VARDAMAN — A dry September put a damper on Mississippi sweet potato production, but the rain in early October may help the crop remaining in the field.
Stephen Meyers, sweet potato specialist with the Mississippi State University Extension Service, said sweet potato fields received about an inch of rain Oct. 3.
“We’re optimistic that this rain will help size up the storage roots, but because of muddy conditions, producers will probably be out of the field for two days, and then resume harvest,” Meyers said.
Soil conditions when the crop was transplanted in May and June resulted in a mixed bag of yield and quality for Mississippi’s sweet potatoes.
“The transplant conditions go a long way to determine what kind of crop it will be, and Mississippi growers set transplants into everything from mud to hot, dry soil,” Meyers said.
The U.S. Department of Agriculture estimated almost half the state’s sweet potatoes were in good condition by the end of September; 30 percent were fair and 22 percent were excellent. The crop was 41 percent harvested by that point, making it slightly behind a normal harvest schedule.
The bulk of Mississippi’s sweet potato production is grown within a 40-mile radius of Vardaman in Calhoun County. Coming off excellent yields in 2013, producers increased planted acreage 22 percent to 22,500 acres this year, but weather conditions did not allow a bin-busting crop.
“We had a cooler year, especially in July, so we probably lost some growing days,” Meyers said. “Because we had fairly consistent rainfall throughout the season, there weren’t long periods when the crop was just sitting there, waiting for rain.”
The rain dried up in August, and the crop was mostly dry through September.
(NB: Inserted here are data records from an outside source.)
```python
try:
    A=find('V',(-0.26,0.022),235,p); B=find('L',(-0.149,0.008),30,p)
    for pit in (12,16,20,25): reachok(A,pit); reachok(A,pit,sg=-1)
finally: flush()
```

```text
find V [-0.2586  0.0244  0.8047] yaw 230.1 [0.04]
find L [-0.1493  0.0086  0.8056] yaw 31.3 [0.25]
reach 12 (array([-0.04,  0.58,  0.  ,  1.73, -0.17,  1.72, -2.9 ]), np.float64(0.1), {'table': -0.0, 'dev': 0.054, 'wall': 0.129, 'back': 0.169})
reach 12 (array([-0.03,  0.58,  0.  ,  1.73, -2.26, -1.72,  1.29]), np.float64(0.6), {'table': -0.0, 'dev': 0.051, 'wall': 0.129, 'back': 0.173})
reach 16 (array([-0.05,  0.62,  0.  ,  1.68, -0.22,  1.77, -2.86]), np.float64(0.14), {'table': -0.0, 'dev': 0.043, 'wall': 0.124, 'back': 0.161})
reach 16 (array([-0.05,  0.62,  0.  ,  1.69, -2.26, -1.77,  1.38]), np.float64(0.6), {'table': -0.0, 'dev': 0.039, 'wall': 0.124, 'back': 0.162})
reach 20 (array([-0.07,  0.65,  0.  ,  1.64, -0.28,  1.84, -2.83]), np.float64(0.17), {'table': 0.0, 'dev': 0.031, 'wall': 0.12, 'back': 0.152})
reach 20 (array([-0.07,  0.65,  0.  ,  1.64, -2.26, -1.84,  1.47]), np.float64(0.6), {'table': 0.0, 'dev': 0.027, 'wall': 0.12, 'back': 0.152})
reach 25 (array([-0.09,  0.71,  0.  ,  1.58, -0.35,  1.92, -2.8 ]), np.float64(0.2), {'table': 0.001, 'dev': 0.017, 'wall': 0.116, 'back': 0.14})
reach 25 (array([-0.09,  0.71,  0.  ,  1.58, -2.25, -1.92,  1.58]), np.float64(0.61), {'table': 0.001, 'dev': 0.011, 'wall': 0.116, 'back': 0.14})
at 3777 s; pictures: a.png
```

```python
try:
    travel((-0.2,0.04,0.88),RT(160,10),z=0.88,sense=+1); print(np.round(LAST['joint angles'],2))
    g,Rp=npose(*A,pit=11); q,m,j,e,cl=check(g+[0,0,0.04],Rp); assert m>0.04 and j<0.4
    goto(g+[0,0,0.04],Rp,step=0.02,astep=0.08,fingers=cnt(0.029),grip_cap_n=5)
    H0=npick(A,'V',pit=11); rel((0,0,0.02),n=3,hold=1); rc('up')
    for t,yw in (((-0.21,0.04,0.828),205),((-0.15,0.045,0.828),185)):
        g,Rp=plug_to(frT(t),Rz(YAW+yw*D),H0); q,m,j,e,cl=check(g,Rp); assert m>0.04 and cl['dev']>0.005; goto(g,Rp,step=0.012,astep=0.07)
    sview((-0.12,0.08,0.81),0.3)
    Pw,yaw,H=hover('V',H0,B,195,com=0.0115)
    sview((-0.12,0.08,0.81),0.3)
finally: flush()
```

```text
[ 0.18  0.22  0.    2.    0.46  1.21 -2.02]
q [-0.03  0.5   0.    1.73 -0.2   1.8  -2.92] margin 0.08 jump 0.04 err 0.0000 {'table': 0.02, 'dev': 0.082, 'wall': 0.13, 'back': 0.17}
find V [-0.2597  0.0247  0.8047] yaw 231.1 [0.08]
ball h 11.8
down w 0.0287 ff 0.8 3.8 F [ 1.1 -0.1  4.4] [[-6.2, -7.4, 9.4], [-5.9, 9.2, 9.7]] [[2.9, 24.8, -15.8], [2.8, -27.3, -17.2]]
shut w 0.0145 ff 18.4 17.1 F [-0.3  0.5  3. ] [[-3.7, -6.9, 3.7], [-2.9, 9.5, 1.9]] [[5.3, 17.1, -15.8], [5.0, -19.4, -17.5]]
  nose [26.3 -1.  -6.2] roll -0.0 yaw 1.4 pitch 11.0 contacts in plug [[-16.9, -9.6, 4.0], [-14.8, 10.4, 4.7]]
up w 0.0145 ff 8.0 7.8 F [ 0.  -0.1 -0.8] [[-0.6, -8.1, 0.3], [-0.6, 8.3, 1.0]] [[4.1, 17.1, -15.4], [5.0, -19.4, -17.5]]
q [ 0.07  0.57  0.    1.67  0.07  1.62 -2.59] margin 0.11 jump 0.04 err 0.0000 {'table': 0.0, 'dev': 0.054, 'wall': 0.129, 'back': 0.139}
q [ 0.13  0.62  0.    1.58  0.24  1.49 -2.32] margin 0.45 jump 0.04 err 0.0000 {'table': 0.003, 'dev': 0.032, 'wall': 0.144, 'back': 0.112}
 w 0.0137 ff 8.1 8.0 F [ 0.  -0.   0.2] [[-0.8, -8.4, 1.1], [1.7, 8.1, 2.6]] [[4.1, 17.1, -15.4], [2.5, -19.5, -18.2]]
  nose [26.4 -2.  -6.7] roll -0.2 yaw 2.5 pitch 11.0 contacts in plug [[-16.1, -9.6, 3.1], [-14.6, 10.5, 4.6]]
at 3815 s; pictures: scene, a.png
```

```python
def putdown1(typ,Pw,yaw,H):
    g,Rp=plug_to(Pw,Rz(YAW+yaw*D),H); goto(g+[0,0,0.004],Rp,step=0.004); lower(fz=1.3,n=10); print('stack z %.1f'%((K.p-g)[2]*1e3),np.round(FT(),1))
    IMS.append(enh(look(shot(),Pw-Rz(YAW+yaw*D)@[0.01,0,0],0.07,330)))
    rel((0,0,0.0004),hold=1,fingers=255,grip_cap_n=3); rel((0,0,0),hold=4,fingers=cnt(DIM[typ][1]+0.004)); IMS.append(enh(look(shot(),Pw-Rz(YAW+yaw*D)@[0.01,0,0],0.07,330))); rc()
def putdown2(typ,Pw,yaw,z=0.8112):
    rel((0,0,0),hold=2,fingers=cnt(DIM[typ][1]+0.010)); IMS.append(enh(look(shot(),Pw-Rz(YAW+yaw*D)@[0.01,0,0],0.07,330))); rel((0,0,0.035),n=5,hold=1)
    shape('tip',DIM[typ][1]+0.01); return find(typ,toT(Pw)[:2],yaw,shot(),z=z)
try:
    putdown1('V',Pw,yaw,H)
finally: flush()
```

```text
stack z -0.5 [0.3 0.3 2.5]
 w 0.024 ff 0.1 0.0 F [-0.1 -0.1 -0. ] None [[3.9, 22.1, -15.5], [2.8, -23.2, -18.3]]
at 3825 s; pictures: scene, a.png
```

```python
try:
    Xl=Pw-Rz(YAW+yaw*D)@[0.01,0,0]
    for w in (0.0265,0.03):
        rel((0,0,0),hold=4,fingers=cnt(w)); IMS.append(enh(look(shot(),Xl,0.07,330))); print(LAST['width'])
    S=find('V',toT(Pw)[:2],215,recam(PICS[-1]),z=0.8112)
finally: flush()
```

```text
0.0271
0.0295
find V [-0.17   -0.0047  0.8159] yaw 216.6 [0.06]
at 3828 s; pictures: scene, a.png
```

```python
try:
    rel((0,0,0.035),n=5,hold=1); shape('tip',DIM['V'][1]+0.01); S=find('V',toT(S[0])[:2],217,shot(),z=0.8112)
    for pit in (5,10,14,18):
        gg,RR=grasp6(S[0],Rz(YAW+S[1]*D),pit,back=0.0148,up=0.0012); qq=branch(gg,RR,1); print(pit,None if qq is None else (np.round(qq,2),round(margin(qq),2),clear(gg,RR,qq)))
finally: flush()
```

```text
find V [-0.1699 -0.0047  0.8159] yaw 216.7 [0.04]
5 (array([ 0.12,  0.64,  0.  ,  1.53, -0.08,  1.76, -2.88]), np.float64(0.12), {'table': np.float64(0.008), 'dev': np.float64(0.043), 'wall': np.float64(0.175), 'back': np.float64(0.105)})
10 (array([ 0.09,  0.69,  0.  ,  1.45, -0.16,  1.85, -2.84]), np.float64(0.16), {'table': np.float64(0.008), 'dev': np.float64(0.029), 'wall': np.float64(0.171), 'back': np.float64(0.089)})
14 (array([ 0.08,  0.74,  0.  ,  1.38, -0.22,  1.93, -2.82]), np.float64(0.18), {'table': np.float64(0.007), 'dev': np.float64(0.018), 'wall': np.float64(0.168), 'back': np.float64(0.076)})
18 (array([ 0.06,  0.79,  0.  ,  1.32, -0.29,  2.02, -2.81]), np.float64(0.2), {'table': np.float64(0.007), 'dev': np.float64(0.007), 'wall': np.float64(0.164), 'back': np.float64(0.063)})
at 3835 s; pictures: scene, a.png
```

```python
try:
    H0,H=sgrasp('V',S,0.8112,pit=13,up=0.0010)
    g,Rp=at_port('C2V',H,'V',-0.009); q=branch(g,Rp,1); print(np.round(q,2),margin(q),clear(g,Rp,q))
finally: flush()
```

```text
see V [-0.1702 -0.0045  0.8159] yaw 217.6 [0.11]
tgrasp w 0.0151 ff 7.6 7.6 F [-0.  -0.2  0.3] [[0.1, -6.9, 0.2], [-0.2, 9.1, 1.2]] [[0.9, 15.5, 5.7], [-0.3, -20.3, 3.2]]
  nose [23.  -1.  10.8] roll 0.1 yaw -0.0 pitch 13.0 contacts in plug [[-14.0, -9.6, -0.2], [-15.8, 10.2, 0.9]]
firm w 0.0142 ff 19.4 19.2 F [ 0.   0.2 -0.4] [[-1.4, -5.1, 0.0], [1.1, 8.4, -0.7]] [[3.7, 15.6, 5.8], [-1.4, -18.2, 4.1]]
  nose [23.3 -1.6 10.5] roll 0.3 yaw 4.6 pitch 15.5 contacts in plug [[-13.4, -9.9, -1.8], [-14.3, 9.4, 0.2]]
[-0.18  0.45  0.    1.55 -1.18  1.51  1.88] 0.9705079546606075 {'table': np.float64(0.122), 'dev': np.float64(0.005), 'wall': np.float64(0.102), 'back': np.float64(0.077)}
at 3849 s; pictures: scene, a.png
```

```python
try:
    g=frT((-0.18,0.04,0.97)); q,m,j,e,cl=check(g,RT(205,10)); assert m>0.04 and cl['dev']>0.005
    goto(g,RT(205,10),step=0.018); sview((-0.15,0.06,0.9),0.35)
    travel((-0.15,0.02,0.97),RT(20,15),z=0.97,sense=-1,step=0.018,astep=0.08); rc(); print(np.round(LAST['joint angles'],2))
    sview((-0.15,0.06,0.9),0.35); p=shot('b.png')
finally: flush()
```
This limited the size of the potatoes.
“Most of our growers could use some rain right now to help size up the roots that are still in the field and to soften up the soil to reduce the skinning on what’s being harvested now,” he said.
Benny Graves, executive director of the Mississippi Sweet Potato Council, said the crop being harvested is beautiful but small. Producers have not pushed to harvest quickly and are trying to allow time for a rain to fall.
“It would take 2 inches of rain to make a difference,” Graves said. “If we get that rain, they’ll push pretty hard to harvest quickly and hope the size improves some.”
When harvest continues into November, producers run the risk of losing some of the crop when cold rains make fields too muddy for harvest.
“This year we were about 10 days to two weeks late getting started on harvest, so we’ll need every day of October to dig them out,” Graves said.
This year saw many sweet potato growers employ a crop rotation system with sorghum.
“We know grain sorghum is not a big money-maker, but it is excellent for nematode control, and that benefits sweet potatoes,” he said. “If you have a general farm plan and can include some grain sorghum, you will improve your sweet potato yields the next time they grow on that field.”
Beauregard has long been the main variety grown in Mississippi, but this year, the new variety Orleans has gained a lot of ground.
“Some of our highest-quality and highest-yielding fields so far this year have been Orleans,” Graves said. “Orleans is a Beauregard-type sweet potato, and you can’t tell a flavor difference between the two.”
Alba Collart, Extension agricultural economist, said 2014 Mississippi sweet potato prices are up from last year’s.
“Sweet potatoes from Mississippi, including different varieties and grades, have been sold at an average wholesale price of $21.60 per 40-pound carton,” Collart said. “In 2013, sweet potatoes from Mississippi, including different varieties and grades, were sold at an average wholesale price of $16.30 per 40-pound carton.”